Sevdiğinizi kaç gün beklersiniz?
Varsayalım ki iletişim kanallarının olmadığı bir çağda yaşıyorsunuz. Ya da son dönemde sıkça dillendirilen komplo teorilerinden birinin gerçekleşmiş olduğunu varsayalım. Güçlü bir manyetik dalga sonrası bütün elektronik iletişim kanallarının kullanılamaz hale geldiğini kabul edelim.
Böyle bir ortamda sevdiğinizden haber alamadan, onu sabırla kaç gün beklersiniz?  
Bir veya iki gün? Elbette ki sevdiğiniz biri için bu sabretmek bile sayılmaz.
Bir ya da iki hafta? Her gün şehir meydanından saat 5’te! Bugün gelir, diyerek sabırla yola çıkmanız yine muhtemel.

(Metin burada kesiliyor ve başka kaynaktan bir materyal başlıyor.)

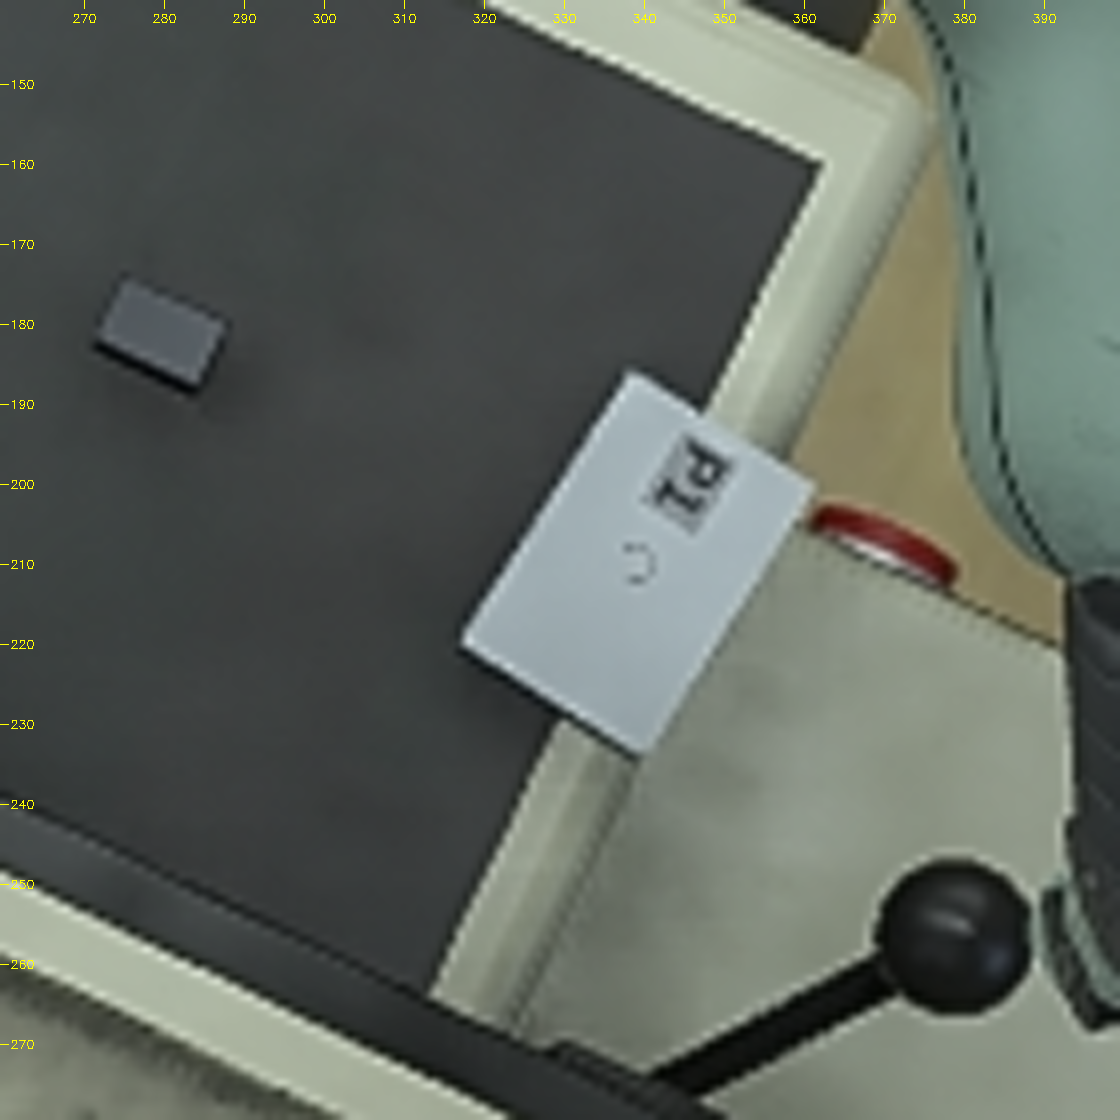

Peki; bir ay, iki ay? Acaba başına bir şey gelmiş olmasın! Acaba’lar ardı ardına zihninizdeki olasılıklar denizini genişletirken sabredebilir misiniz?  
On ay, on bir ay, bir yıl. Belki de hiç gelmeyecek! Belki sizi unuttu. Doğrular, yanlışlar iç içe geçmeye anılar silinmeye başladığında nasıl bir duruş göstereceksiniz?  
“Aklını oynattı, her gün bu saatte geliyor” Bu sözlere tahammül edebilir misiniz? Ya da tahammül etmeniz doğru mu ki!
Bundan yaklaşık yüz yıl önce, 1924 yılında, Tokyo Üniversitesi Ziraat Fakültesi'nde görev yapan Hidesaburo Ueno isimli bir profesör küçük bir köpek yavrusu sahiplendi. Atika cinsi bu köpeğe Japonca’ da sekizinci anlamına gelen Hachiko ismini koydu.


Hachiko her sabah işe gitmek için metroyu kullanan profesöre eşlik ediyor ve sonra eve dönüyordu. Sevimli köpek zamanla profesörün eve dönüş saatlerini kendiliğinden öğrendi. Ve profesörün aynı yoldan geri döneceğini düşünerek onu metronun kapısında beklemeye başladı. Herkesi şaşırtan bu olay sonrasında Hachiko düzenli olarak her gün profesörü karşılamaya devam etti.
Tam bir yıl boyunca bu ikili her sabah beraber metroya kadar gidip her akşam beraber metrodan eve döndüler. Ancak 21 Mayıs 1925’de profesör üniversitede kalp krizi geçirdi ve hayata gözlerini yumdu. O akşam Hachiko metro kapısında bekliyordu. Artık kavuşamayacaklardı ancak Hachiko bundan habersizdi. Ertesi gün profesörün geliş saatinde tekrar metro kapısındaydı. Bir sonraki günde.
Profesörün geleceği umuduyla her gün evden kaçarak metro kapısına gitti. Bir müddet sonra metronun yakınlarında yaşamaya başladı. Hayatının geri kalanını profesörün dönüş saatinde metro kapısında olacak şekilde ayarladı.

Onun bu sabırlı bekleyişi önce metro çevresinde, sonra şehirde yankı buldu. Profesörün öğrencilerinden biri, Atika cinsi bu köpek hakkında 1932 yılında bir makale yayınlayınca Hachiko ülke çapında ilgi görmeye başladı. Hakkında haberler yapıldı. Sadece 30 safkan kalmış olan bu cins hakkında yeni bir farkındalık oluştu.
Ülke genelinden Hachiko’nun beslenmesi için metro istasyonuna para gönderilmeye başlandı. Ulusal anlamda büyük bir ün kazandı. Ve 1935 yılının 8 Mart günü, 11 yaşında olan Hachiko metronun yakınlarındaki bir sokak kenarında ölü bulundu. Tam dokuz yıl dokuz ay on beş gün boyunca profesörü sabırla beklemişti. Profesörün istasyona geldiği vakitte, istasyon kapısının tam karşısında.
Ölümünün ardından Hachiko’nun sadakatle beklediği yere onun bronzdan bir heykeli koyuldu. Onun bu heykeli sadakatin sembolü haline geldi. Ölüm yıldönümü heykel başında anılmaya başlandı. Hikâyesi önce 1987 yılında Japonya’da, sonra 2009 yılında Amerika’da filmlere konu oldu.
Hachiko gösterdiği sadakatle unutulmaz bir hikâye yazmayı başardı. TRT’nin fenomen dizisi olan Leyla ile Mecnun’daki İsmail Abi’nin “O gemi bir gün gelecek” inancına kendisini adaması gibi.
Belki gelmeyecektir gelmesi beklenen.
Kim bilir belki de “beklemektir” gelmesi gereken.